I want to extend my formal invitation to you to join myself, Bob, and Mildred on my quest. Right now we are camped out on the moors, awaiting the signal for attack. Most unfortunately we do not have the troops necessary to undertake such a task, so I am inviting you to join us. Tomorrow we will meet with the Lady of the Lake (I.E. That old hag who sells drugs by the toxic waste pond outside HICI). If you desire to join us, please rendevous with us there. From that point we will move on to that French stronghold, The Henry Kissinger Memorial Library, in an attempt to bring down their power. Our eventual goal is to unite all of humanity by eradicating all propaganda and literature from society.

In short, meet us at the home of the Lady of the Lake at 0600 hours tomorrow. Follow the shining beacon of Excalibur.

-- Bartleby

Anisha said...

Bartleby,
Of course I will meet up with you. However, I have troops of my own who are willing to help the mission. Would you like me to bring them along? I have told them all about you, and your (now our) mission. They say they will follow your command, your every word. Are you interested?
Most of them are homeless folk. They had not been given an education (I'm teaching them my version of Algebra!). They are tired of the educated class telling them to get jobs instead of helping them out. They hope to help you create a new world - - a better world, where they won't be considered the scum of society.
Are you interseted? I can meet you at the H.K. Library later on this evening with them.

Rosie

Kelsie said...

Rosie,

In the case of non-violent revolutions, my motto has always been 'the more, the merrier,' so please bring along all of the troops you can round up. We, the enlightened ones, must be united in our quest to eradicate propaganda (in the form of books), and those who support it through production or consumption (writing or reading).

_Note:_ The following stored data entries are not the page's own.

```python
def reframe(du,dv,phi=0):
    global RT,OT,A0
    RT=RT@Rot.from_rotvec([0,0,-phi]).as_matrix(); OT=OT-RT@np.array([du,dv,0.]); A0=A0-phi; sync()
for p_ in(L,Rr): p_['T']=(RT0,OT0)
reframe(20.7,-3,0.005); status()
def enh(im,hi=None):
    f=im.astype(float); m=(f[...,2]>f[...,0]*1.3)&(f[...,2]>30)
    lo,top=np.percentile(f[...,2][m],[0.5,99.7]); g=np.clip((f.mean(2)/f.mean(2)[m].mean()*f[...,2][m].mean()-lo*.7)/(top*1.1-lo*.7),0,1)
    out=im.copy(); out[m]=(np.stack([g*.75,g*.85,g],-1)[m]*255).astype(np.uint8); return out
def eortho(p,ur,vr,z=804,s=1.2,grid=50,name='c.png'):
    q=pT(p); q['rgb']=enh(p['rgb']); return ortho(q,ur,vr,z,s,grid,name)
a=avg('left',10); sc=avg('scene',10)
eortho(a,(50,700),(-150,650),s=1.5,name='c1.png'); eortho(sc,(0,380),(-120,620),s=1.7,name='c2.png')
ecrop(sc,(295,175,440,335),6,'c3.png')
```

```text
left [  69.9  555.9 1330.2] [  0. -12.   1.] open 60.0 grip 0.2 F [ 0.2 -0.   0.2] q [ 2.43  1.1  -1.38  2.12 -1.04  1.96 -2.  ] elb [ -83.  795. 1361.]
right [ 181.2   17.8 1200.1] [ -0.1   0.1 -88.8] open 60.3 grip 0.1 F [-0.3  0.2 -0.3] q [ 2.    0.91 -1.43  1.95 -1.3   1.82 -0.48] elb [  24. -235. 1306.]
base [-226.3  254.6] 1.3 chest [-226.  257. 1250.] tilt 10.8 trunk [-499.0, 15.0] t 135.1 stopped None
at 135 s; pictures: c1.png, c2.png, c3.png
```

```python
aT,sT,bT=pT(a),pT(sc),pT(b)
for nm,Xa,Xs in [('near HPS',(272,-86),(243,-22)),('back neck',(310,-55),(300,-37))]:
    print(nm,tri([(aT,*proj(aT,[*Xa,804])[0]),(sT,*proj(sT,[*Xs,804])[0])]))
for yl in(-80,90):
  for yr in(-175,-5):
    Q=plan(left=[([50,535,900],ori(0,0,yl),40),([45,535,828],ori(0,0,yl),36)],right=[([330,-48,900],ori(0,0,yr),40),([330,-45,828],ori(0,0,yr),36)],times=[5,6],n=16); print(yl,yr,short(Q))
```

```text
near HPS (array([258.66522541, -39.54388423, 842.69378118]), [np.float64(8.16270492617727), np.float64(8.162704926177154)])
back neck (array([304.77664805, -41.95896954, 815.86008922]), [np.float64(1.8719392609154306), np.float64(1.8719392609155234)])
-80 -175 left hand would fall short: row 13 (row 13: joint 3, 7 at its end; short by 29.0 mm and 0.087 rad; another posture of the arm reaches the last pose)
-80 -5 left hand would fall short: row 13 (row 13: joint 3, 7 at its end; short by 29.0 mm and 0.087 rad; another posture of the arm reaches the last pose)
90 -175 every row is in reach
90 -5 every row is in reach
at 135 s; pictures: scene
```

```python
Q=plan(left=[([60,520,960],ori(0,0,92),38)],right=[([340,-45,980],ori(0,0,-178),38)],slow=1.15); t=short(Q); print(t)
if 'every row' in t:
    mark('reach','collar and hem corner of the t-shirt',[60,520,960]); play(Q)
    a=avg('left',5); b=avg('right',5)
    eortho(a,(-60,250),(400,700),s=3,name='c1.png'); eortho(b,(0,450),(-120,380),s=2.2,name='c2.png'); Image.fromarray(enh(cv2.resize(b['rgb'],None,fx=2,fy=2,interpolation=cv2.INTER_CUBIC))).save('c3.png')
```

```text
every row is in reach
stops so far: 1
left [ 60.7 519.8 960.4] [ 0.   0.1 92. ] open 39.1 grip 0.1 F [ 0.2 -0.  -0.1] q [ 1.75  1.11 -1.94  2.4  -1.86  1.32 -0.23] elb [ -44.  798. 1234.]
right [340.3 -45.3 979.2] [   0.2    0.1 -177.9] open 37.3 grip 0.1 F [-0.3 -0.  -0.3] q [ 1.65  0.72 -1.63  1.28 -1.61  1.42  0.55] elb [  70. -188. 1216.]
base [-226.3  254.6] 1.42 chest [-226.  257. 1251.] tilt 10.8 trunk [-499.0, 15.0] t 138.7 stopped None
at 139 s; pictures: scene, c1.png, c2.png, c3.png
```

I will meet you and your squadron at 0600 at the Lady's shack. Bring your matches.

Bartleby

Kelsie said...

Squadron 451,

Thank you for volunteering your services in this quest to equalize society through the eradication of propaganda. This is an important and exciting adventure on which you are soon to embark. There are several rules that must be established before you are allowed to meet your fearless leader (Bartleby):

First, you must not talk about Squadron 451. Second, you must unflinchingly follow the orders given you. In this quest, there is no room for insurrection. Third, you must not partake in the writing, distributing, or reading of any propaganda. Disobeying any of these simple rules will earn you a fate worse than that assigned to the books.

We will rendezvous tomorrow at 0600 at The Lady's shack by the HICI toxic lake. Don't wear flammable materials.

Rosie

Kelsie said...

Bob and Mildred,

I have gone to retrieve the blue prints for the Henry Kissinger Memorial Library from a very special source. These plans will help us more effectively and efficiently destroy the evil contained within the library. Inside this chest you will find many common things: an alarm clock, orange juice concentrate, gasoline, Coca Cola, bug spray, and lots of other goodies. Please use your ingenuity to bend these products' purposes to our will. I will be back by 0530. Hold down the fort till then.